Three Ways to Build Good Habits

26.06.2017 |

Episode #5 of the course How to change any habit by John Fawkes

 

Yesterday, you selected a positive keystone habit to build. Today, you’re going to start building it.

There are many approaches to building new habits, but not all are equally effective. As with breaking bad habits, the best approaches all leverage the psychology of habits by targeting some part of the habit loop. Here are the three best ways to build new habits.

 

Cue Piggybacking

Since every habit begins with a cue, that’s a good place to start. However, if you tried to build an entire habit loop from scratch, the problem you would run into is that building a new cue would be a whole other habit in itself. That’s where cue piggybacking comes in.

Here’s how this technique works: you choose an event that already occurs on a regular basis to act as the cue for your new habit, then start doing the routine every time your chosen cue occurs.

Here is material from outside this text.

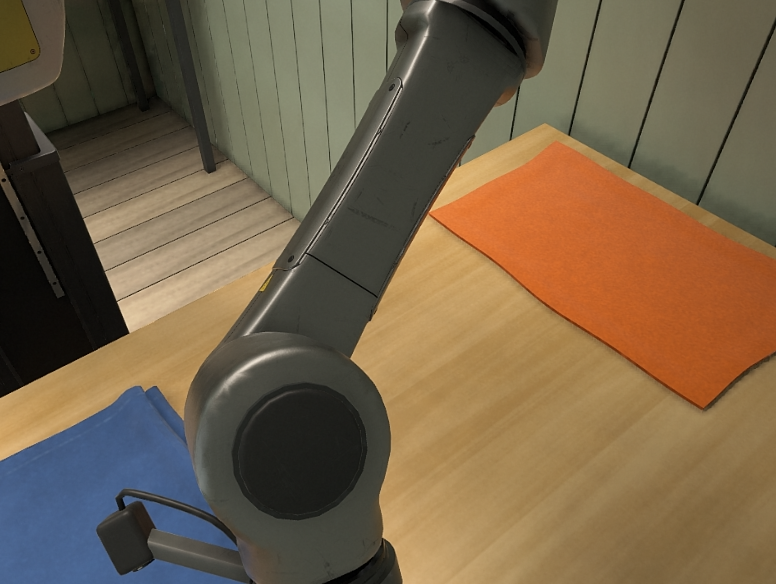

As an example, one of my fitness coaching clients wanted to do a couple minutes of bodyweight exercises several times a day on work days. She knew she had to use the restroom about five times a day, so she used that as her cue—she would do her exercises every time she exited the restroom.

 

Chaining

Chaining works in much the same way as cue piggybacking; the difference is the nature of the cue you choose. Instead of some event that happens on its own, the cue is another positive habit. In other words, you use chaining to build two or more habits that you’ll be doing one after the other.

As an example, you might use leaving work as your cue to go to the gym, entering the gym as your cue to work out, and leaving the gym as your cue to eat a healthy meal at the restaurant next door to the gym. Or you could use opening your laptop as your cue to check your emails, and then when you’re finished with email, that could be your cue to start working on a project.

Chaining is the best technique to use when you already have one good habit built and want to add more. As you get better at this, you’ll probably want to chain several good habits together so you can fill your days with high-value activities.

 

Routine Substitution

While the previous techniques create good habits where no habit existed before, routine substitution allows you to replace a bad habit with a good one. You simply replace the old routine with a new one, leaving the other components—the cue, reward, and craving—in place.

The classic example of this would be replacing junk food with healthy food. Other ways to use this might be replacing TV watching with educational reading, or video game playing with working on a project of some sort.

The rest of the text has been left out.